Speaking of Hugos, I got an email saying that I needed to enter my PIN in order to nominate, and that if I had signed up for electronic communication I'd have an email with my PIN. Well, apparently I didn't sign up for electronic communication, because I have no such email, and there is no other information about how to get the PIN. Assuming this PIN thing also applies to voting, I need to figure this out before...whenever it is that voting happens. Maybe they sent me a letter? I've been so disorganized lately, I could have missed it or forgotten it.

frayadjacent: Connie Maheswaran on a beach reading excitedly (!reading)
I haven't done one of these in a while! Also it's Tuesday evening here, close enough.

What I just finished reading

Black Wolves
, by Kate Elliott. It took me a while to get into it. Not that I disliked it, but I was content to read it on the bus and right before bed and leave it at that for a good long while. But then it sucked me in properly and I liked it a lot. The story is exciting and the characters are compelling. It's mostly women's POV! And their points-of-view contradict in some really cool and interesting ways. I kind of fell in love with the setting, too, at least as much as any of the characters. And now I have to *wait* for the next one. It usually takes me so long to find out about and read something that waiting for the second installment is kinda a new experience.

What I'm reading now

Spirit Gate
, by Kate Elliott, whose books I really wanted to get into and finally have! I read A Passage of Stars a few months ago, and I liked it enough that I finished it but never got invested in it. It moved too fast: I never had time to get really interested in a place or situation before something new was happening, and I didn't connect with the POV character. I also strongly disliked one of the secondary characters. After I finished it I read the excerpt from the second book in the trilogy, and it was from this detested character's POV. So I gave up on that series, cool as it sounded (revolutionary uprising! in space. Except I was mostly annoyed by her depiction of said uprising in book 1.). 

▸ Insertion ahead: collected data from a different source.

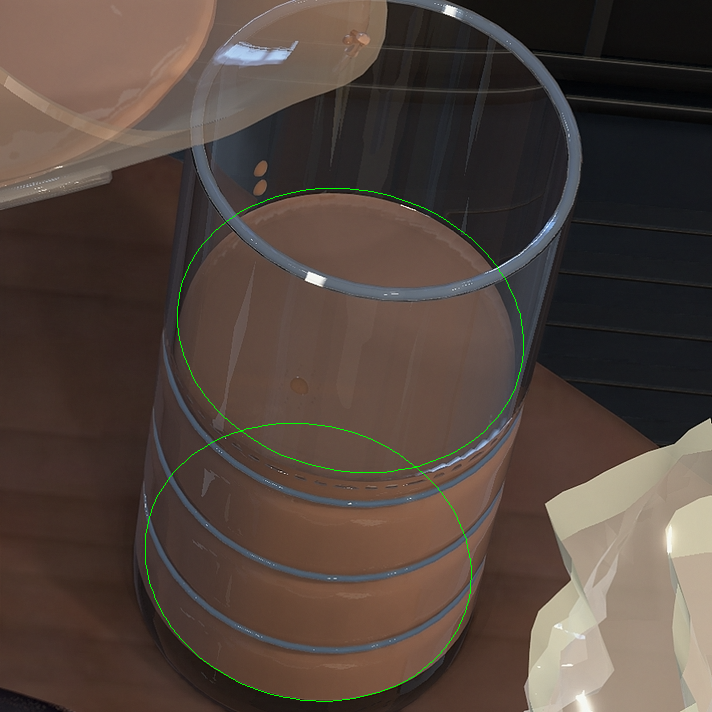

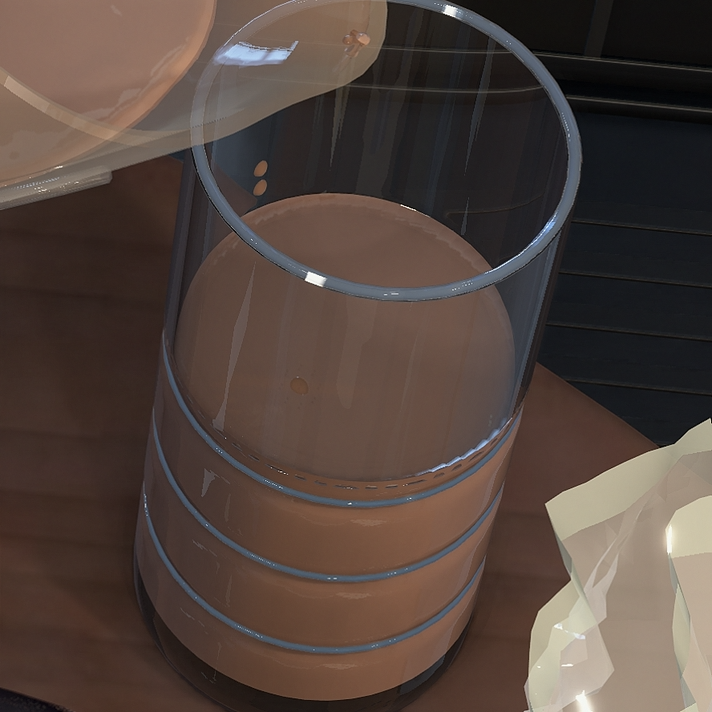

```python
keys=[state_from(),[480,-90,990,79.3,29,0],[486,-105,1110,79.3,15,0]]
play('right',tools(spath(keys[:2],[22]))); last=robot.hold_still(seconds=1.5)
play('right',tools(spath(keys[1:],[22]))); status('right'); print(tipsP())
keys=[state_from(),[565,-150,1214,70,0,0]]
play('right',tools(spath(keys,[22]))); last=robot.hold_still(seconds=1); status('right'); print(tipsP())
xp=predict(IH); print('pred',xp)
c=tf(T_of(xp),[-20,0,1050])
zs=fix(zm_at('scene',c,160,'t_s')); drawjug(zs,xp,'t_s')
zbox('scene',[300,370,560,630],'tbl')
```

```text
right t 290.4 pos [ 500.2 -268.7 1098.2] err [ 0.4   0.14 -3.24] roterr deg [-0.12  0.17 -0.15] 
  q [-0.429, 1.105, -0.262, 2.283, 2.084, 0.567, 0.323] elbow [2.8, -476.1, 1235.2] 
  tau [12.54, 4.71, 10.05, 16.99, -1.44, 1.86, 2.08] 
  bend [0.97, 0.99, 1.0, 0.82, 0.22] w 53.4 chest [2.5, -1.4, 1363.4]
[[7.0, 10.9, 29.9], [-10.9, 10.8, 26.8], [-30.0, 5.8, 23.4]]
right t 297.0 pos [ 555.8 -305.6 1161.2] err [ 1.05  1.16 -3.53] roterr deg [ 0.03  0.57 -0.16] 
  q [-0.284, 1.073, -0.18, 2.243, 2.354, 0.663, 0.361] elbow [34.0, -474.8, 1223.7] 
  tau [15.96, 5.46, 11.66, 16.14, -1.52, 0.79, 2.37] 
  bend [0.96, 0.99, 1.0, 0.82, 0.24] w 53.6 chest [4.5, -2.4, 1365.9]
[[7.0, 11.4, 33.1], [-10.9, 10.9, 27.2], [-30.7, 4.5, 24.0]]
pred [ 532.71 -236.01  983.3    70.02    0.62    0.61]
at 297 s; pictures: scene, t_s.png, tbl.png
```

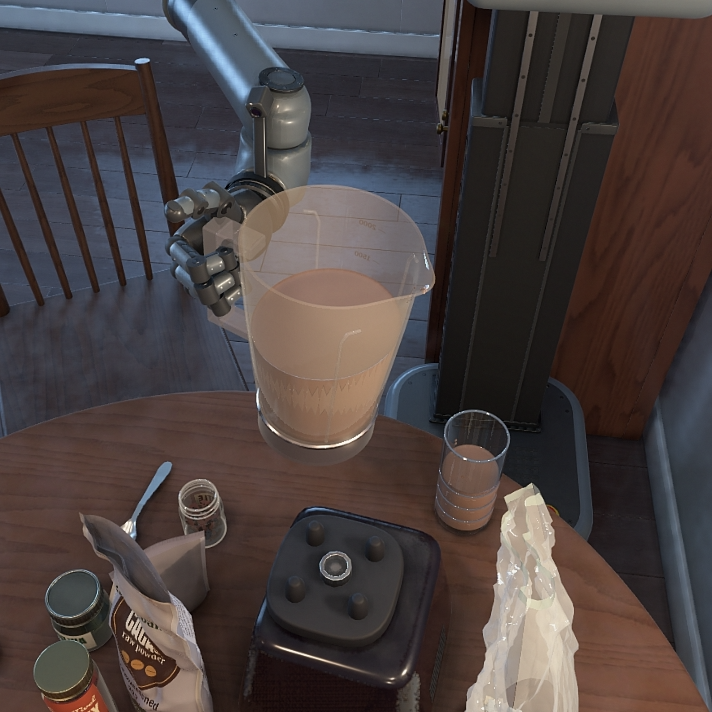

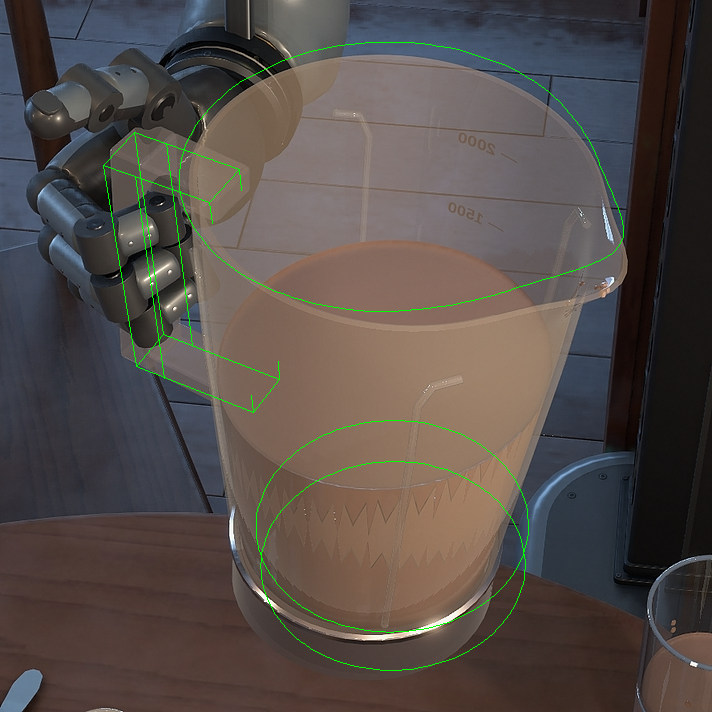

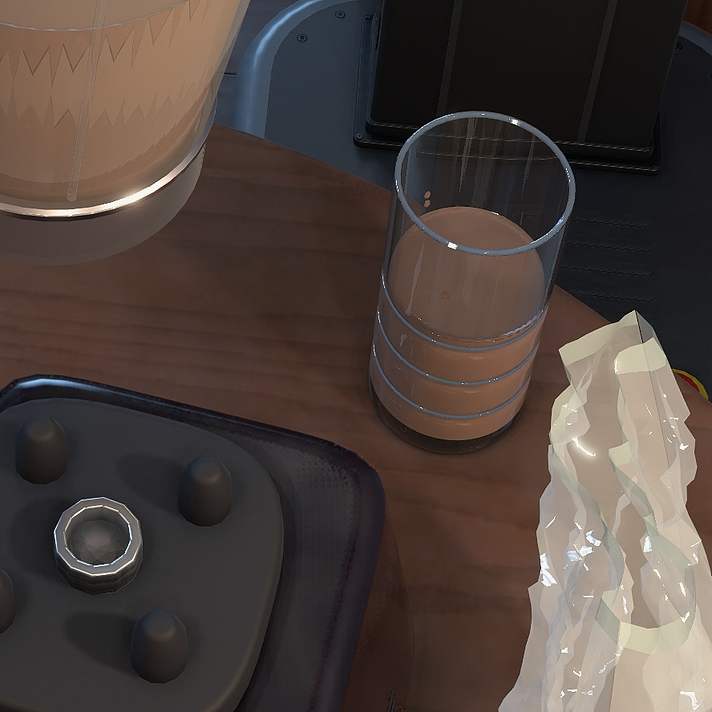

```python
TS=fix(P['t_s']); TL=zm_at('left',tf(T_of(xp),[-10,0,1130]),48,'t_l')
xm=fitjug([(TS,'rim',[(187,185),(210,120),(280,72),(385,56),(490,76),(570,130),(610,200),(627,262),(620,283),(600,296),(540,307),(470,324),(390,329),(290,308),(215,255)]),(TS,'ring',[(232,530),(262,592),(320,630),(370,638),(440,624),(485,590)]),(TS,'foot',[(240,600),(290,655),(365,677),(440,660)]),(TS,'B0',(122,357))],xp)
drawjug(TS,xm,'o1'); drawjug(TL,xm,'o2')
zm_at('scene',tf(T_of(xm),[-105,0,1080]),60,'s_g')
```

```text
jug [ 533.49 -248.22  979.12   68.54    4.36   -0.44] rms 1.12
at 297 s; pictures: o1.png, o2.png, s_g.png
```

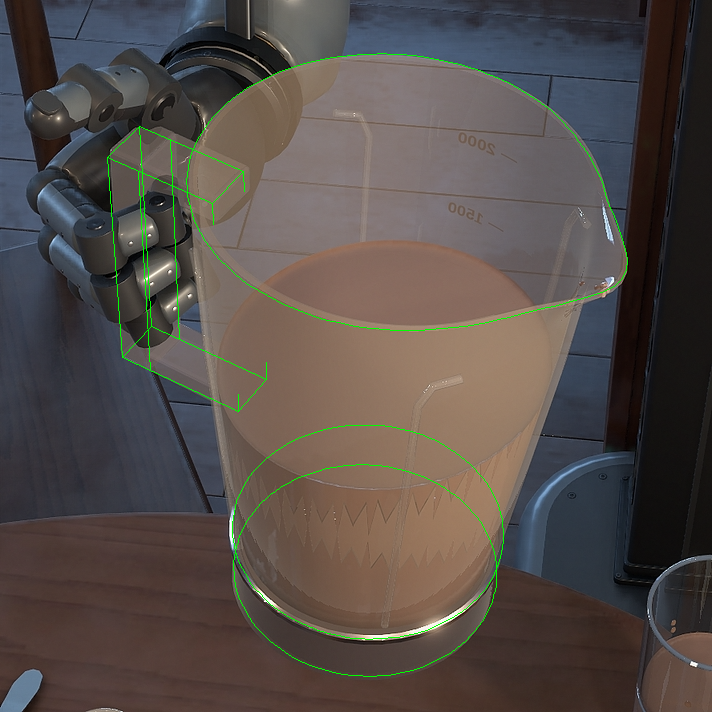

Spirit Gate was my second attempt at reading Elliott. I liked it well enough but Spoiler for an event early in Spirit Gate (like 30 pages in) ) I was not interested and, after having not much liked A Passage of Stars, I wasn't feeling super charitable. So I gave up.

So, after having read Black Wolves, I'm much more trusting in Elliott, and, as I mentioned before, I fell for the setting of Black Wolves as much as for the characters. Well, Spirit Gate is set in the same world. And I quickly realized that this could maybe be a very vague minor spoiler for Black Wolves and/or the Crossroads books, mainly if you've read one but not the other. ). So now I'm reading Spirit Gate and it's going much better this time.

Monsoons, edited by Jay Fein and Pamela Stephens. This is work related but I kinda like it! It was published in 1987 and it covers not just the physics of monsoons (mainly the South Asian monsoon) but also talks about its study by South Asian and European scientists, its cultural significance, and it describes the development of the Indian Meteorological Service. It also covers the material at a broad level for someone with my scientific background, which I really enjoy.

Harry Potter and the Goblet of Fire. I'm listening to the Stephen Fry audiobook. I think this might be my least favorite HP. I would have thought Book 1 was my least favorite but I actually loved listening to that and cried like three times. This one has some great moments but also a lot of plot developments I find irritating or boring: Ron not talking to Harry, the whole Triwizard Tournament, S.P.E.W. I can't put my finger on why I don't like the Triwizard Tournament but it just annoys me.

What I plan to read next

Shadow Gate by Kate Elliott, Harry Potter and the Order of the Phoenix.

Anything else book related

I signed up for supporting membership at Worldcon! So I guess I can nominate and vote for the Hugos this year. I doubt I'll be nominating as I've read so few books, but I hope to read as many of the nominees as I can and am already planning to read some presumed nominees. Because apparently I've decided to become a reader again.